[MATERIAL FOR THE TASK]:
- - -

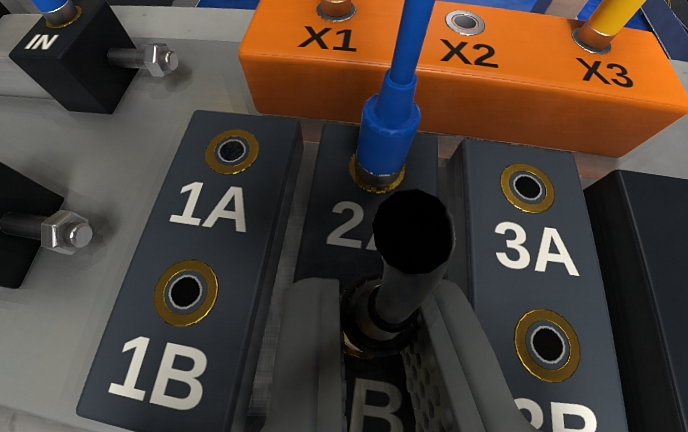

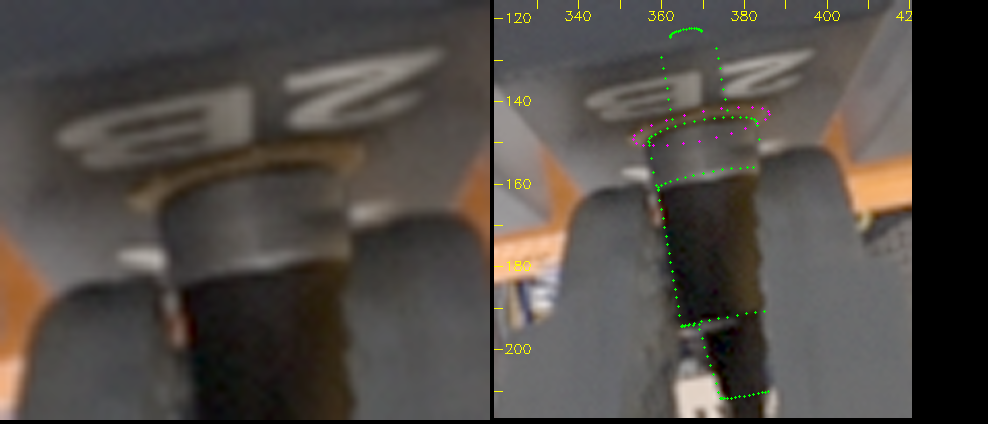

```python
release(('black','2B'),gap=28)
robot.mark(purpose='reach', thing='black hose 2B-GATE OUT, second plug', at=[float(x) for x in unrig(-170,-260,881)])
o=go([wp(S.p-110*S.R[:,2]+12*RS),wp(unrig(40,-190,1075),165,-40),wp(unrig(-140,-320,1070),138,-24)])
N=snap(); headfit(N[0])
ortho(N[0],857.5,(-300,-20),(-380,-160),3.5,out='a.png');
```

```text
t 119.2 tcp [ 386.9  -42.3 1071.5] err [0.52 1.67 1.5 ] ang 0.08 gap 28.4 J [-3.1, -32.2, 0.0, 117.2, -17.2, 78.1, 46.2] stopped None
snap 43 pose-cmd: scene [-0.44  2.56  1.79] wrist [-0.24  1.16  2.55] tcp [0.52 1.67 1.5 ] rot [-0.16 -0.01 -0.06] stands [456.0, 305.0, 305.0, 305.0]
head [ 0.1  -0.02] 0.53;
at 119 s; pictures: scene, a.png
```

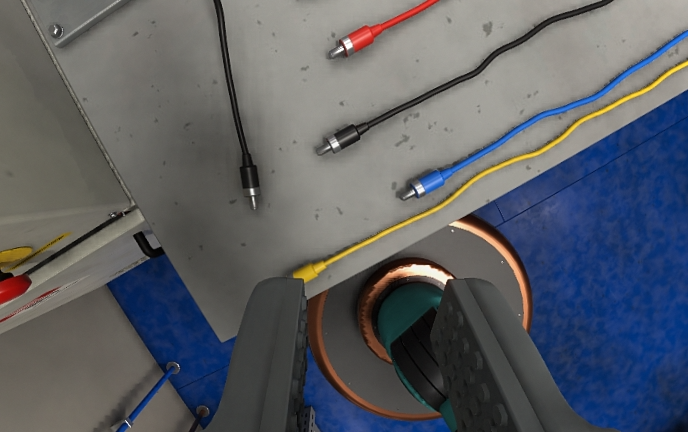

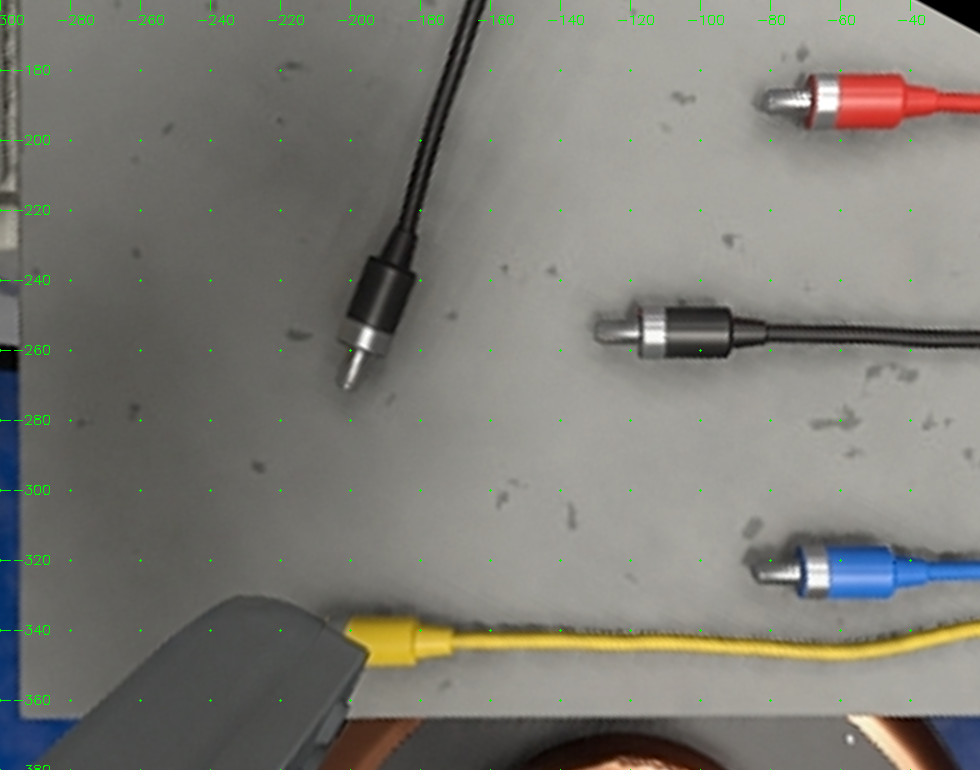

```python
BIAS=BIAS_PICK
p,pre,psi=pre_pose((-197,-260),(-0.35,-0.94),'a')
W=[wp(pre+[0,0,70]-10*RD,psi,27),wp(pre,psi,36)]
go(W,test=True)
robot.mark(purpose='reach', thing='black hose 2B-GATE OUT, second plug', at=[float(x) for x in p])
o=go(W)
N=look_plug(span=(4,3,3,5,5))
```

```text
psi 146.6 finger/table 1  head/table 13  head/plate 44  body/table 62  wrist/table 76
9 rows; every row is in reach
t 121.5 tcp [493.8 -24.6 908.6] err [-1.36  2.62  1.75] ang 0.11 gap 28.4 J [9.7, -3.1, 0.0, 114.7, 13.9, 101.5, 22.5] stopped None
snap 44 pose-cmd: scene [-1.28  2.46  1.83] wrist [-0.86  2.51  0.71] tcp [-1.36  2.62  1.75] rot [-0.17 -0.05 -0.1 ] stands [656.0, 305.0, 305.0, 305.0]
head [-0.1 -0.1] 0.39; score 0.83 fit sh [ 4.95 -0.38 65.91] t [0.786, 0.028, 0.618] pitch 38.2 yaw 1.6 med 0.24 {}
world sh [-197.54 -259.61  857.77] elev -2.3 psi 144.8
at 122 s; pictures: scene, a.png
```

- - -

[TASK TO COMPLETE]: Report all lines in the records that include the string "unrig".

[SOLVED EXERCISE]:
robot.mark(purpose='reach', thing='black hose 2B-GATE OUT, second plug', at=[float(x) for x in unrig(-170,-260,881)])
o=go([wp(S.p-110*S.R[:,2]+12*RS),wp(unrig(40,-190,1075),165,-40),wp(unrig(-140,-320,1070),138,-24)])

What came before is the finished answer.